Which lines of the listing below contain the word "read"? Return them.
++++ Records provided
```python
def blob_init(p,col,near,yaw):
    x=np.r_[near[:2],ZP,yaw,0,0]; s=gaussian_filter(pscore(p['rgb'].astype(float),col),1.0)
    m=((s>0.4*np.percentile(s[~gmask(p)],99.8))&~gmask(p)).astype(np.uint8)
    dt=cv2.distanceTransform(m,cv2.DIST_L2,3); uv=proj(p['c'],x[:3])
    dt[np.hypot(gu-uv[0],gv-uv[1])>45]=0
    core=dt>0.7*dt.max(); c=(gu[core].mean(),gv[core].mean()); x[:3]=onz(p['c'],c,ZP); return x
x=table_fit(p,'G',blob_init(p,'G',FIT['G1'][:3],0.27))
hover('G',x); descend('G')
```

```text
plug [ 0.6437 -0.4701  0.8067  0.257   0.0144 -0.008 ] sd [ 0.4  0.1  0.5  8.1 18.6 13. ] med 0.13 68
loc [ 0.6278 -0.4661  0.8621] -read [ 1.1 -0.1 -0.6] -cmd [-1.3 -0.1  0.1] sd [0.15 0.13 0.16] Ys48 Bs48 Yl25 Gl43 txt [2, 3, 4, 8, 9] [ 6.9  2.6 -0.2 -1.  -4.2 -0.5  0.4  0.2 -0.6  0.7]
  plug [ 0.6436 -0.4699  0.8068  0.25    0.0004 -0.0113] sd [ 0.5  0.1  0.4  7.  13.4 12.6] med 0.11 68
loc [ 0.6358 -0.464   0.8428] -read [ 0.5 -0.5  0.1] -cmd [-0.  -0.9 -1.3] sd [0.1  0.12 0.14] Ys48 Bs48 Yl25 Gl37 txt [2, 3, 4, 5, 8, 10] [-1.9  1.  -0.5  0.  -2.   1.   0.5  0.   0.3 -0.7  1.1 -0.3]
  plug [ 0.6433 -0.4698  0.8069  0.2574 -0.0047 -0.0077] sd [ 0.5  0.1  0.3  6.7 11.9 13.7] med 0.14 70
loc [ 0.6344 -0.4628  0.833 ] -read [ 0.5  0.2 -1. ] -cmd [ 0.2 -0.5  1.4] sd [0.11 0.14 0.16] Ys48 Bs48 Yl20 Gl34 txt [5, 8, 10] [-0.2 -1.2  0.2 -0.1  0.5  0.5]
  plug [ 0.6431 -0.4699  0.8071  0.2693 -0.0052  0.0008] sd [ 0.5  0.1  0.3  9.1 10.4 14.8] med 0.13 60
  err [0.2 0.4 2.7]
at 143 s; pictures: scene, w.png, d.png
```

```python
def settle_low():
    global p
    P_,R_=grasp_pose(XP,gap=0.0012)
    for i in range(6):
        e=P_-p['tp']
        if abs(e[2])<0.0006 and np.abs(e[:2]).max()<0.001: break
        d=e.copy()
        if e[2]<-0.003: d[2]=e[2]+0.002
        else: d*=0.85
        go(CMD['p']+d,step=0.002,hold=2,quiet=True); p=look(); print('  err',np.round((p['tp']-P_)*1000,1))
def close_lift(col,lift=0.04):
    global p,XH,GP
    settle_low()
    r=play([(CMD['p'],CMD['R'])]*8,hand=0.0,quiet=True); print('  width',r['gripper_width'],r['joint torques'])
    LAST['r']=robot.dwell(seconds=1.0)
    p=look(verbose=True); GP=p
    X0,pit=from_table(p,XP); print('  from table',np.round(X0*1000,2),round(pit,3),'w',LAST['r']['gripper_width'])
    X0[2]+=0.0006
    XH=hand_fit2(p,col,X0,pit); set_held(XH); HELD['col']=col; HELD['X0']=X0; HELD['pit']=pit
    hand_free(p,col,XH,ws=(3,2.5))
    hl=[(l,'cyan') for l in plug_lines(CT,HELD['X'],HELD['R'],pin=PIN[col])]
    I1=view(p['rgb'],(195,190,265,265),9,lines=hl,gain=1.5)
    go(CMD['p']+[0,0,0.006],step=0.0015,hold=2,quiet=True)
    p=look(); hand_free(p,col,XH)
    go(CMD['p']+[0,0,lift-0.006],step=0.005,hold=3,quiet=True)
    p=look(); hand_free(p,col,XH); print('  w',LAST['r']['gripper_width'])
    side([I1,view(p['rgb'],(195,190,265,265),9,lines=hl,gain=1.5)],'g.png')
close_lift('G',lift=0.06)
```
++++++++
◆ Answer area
loc [ 0.6278 -0.4661  0.8621] -read [ 1.1 -0.1 -0.6] -cmd [-1.3 -0.1  0.1] sd [0.15 0.13 0.16] Ys48 Bs48 Yl25 Gl43 txt [2, 3, 4, 8, 9] [ 6.9  2.6 -0.2 -1.  -4.2 -0.5  0.4  0.2 -0.6  0.7]
loc [ 0.6358 -0.464   0.8428] -read [ 0.5 -0.5  0.1] -cmd [-0.  -0.9 -1.3] sd [0.1  0.12 0.14] Ys48 Bs48 Yl25 Gl37 txt [2, 3, 4, 5, 8, 10] [-1.9  1.  -0.5  0.  -2.   1.   0.5  0.   0.3 -0.7  1.1 -0.3]
loc [ 0.6344 -0.4628  0.833 ] -read [ 0.5  0.2 -1. ] -cmd [ 0.2 -0.5  1.4] sd [0.11 0.14 0.16] Ys48 Bs48 Yl20 Gl34 txt [5, 8, 10] [-0.2 -1.2  0.2 -0.1  0.5  0.5]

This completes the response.